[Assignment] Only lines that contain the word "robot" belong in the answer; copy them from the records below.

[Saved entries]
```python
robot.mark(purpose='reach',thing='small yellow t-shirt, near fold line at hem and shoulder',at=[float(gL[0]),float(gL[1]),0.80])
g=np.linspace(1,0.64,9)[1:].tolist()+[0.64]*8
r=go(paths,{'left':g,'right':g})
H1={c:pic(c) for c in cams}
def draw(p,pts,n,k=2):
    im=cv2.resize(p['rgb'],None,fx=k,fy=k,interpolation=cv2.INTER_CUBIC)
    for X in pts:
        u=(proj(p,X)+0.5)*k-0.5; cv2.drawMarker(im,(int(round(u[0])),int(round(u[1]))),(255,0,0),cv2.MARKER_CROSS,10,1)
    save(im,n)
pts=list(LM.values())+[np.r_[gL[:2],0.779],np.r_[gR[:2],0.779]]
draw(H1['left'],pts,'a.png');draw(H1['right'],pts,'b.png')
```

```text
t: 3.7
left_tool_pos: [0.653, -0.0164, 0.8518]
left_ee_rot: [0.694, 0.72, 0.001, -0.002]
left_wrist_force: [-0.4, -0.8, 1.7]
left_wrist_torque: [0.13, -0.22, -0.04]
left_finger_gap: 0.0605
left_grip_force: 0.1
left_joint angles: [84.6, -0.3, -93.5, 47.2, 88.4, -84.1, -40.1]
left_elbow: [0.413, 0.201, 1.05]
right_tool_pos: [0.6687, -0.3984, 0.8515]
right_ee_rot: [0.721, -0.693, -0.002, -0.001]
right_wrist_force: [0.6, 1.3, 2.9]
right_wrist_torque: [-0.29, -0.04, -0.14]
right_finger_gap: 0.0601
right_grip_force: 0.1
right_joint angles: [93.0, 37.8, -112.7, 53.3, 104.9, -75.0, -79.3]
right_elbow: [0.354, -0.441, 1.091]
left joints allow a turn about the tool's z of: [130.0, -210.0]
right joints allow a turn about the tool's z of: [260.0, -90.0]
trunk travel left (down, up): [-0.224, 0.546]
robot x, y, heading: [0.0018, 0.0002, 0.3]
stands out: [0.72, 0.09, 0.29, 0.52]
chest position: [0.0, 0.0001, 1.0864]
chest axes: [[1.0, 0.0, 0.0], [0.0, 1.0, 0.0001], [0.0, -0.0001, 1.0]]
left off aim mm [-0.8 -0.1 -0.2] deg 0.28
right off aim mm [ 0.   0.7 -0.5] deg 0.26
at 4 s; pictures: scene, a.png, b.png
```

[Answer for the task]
robot.mark(purpose='reach',thing='small yellow t-shirt, near fold line at hem and shoulder',at=[float(gL[0]),float(gL[1]),0.80])
robot x, y, heading: [0.0018, 0.0002, 0.3]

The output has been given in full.